Paul Vacca

Comment Trump a hacké le “soft power” américain

Paul Vacca Romancier, essayiste et consultant

Le politiste américain Joseph Nye a forgé le concept de “soft power” pour définir la faculté des États à “influencer les autres par l’attraction et la persuasion plutôt que par la coercition et l’achat”. Vu sous cet angle, il apparaît évident que ce “pouvoir doux” est à des années-lumière de l’ethos de Donald Trump : lui préfère “la coercition et l’achat”, comme il l’a littéralement déclaré pour le Groenland, notamment.

Pendant longtemps, le soft power américain s’appuyait sur un récit universaliste : celui d’une nation ouverte, innovante, fondée sur la liberté, les droits civiques et le progrès. L’un des vecteurs de ce récit était évidemment Hollywood : de Singin’ in the Rain aux films Marvel, en passant par Rocky, Top Gun ou les westerns. On a souvent réduit le soft power à de la propagande. Ce qu’il est évidemment, mais pas au sens où il serait systématiquement une démarche concertée par l’État. Sa force est de répondre à une dialectique plus subtile. Car si les films nourrissent l’image de l’idéal américain, ils s’en repaissent tout autant. L’idéal US offre aux fictions une structure narrative préexistante et un imaginaire valorisant : un méta-récit sur lequel s’appuyer. Le soft power est en réalité une symbiose narrative partagée.

Ce qui peut le mieux décrire aujourd’hui ce concept établi en 1990, c’est la métaphore technologique du cloud. Comme cet espace partagé et dématérialisé, le soft power est accessible partout, sans frontière géographique, synchronisé autour de quelques valeurs cardinales (la liberté, le mérite, la démocratie, l’innovation…) et s’adaptant aux différents flux de data (films, séries, comics, musiques, discours politiques, produits dérivés…). Comme le cloud, il est coordonné sans contrôle centralisé : le réseau informel des institutions culturelles, universitaires, médiatiques, commerciales – de Harvard à Coca-Cola, en fait – contribue à entretenir la cohérence narrative du cloud.

Le Trump Chaotic Universe (TCU)

Or, avec le retour de Trump aux affaires, on assiste évidemment à un changement de logiciel narratif : fini le discours universaliste, le récit devient localiste, centré sur l’intérieur, avec des arcs narratifs identitaires et tribaux qui sapent les récits communs. L’Amérique n’est plus un projet collectif, mais une fiction centrée sur lui en quête d’un nouvel âge d’or.

Dans le “Trump Chaotic Universe” (TCU), toute contradiction devient “fake news” ou “ennemi intérieur” à abattre.

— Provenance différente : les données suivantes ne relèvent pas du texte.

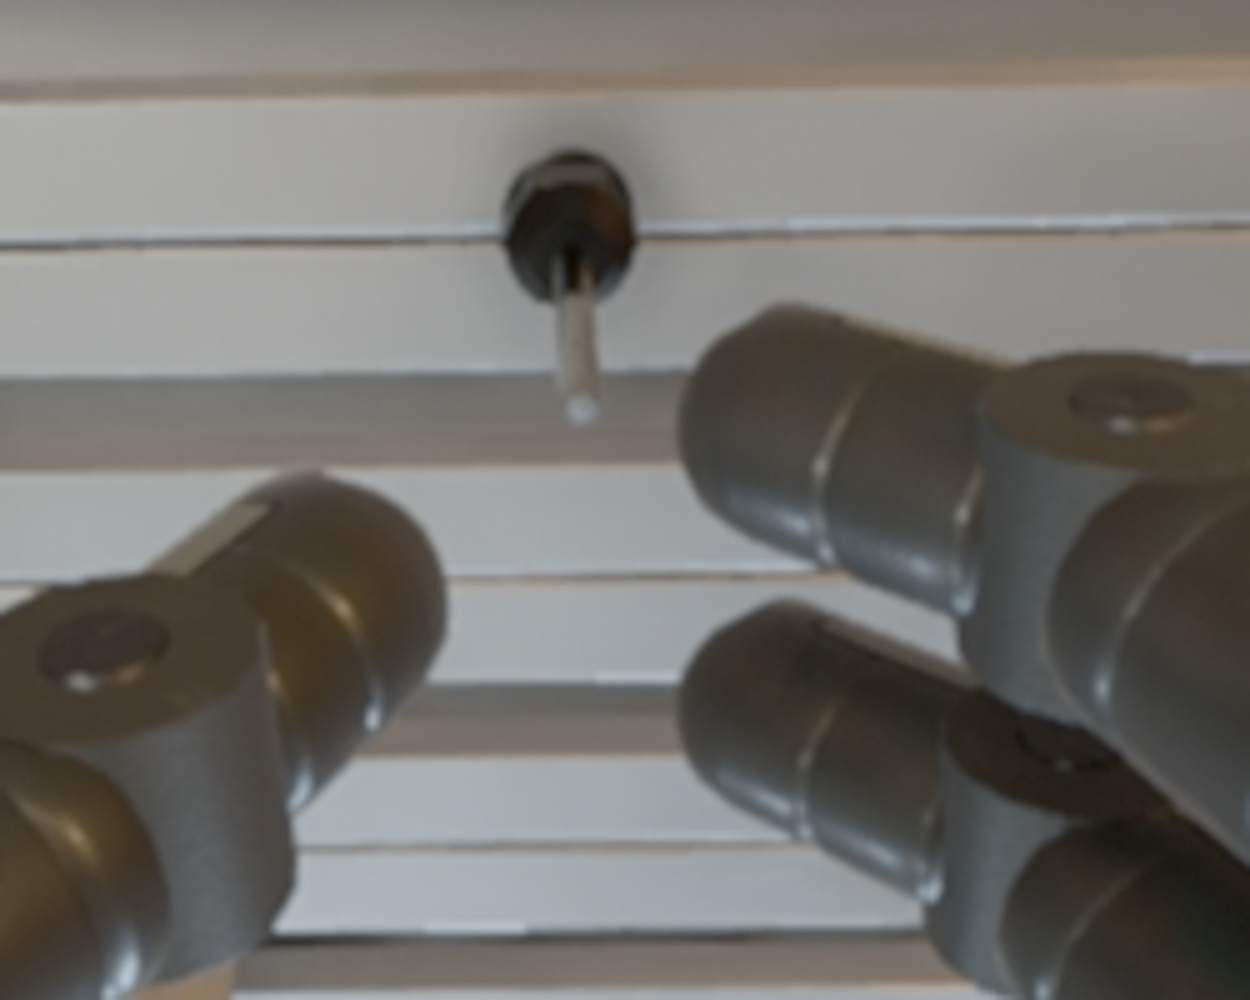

Mais au-delà du software narratif, Trump est en train de hacker l’infrastructure du soft power lui-même. Ce n’est plus un cloud narratif souverain, mais une bulle exclusive et polarisée prise en main par un écosystème éclaté, celui des réseaux sociaux Truth Social, X et de toute la nébuleuse MAGA (Make America Great Again). Ce qui était cloud devient réseau narratif privatisé, algorithmique et viral : le Trump Chaotic Universe (TCU). Cela ne se passe plus à Hollywood comme pour le Marvel Cinematic Universe (MCU), mais dans les tuyauteries des data centers. Alors que le cloud ancien cherchait la concorde jusqu’à digérer les films qui s’attaquaient à lui (de Taxi Driver à Get Out, en passant par Oliver Stone ou Spike Lee), dans le TCU, toute contradiction devient “fake news ou “ennemi intérieur” à abattre.

En hackant le cloud narratif américain, Trump pourrait toutefois rendre, magré lui, un service à Hollywood : le sortir de sa zone de ronron. À force d’optimisme creux et de recyclages sans fin, le récit hollywoodien s’est lui-même figé dans la nécrose. La contre-fiction clivante de Trump lui redonnera peut-être la tension qui lui manquait. Rêvons : la crise du récit américain pourrait alors se transformer en renaissance narrative.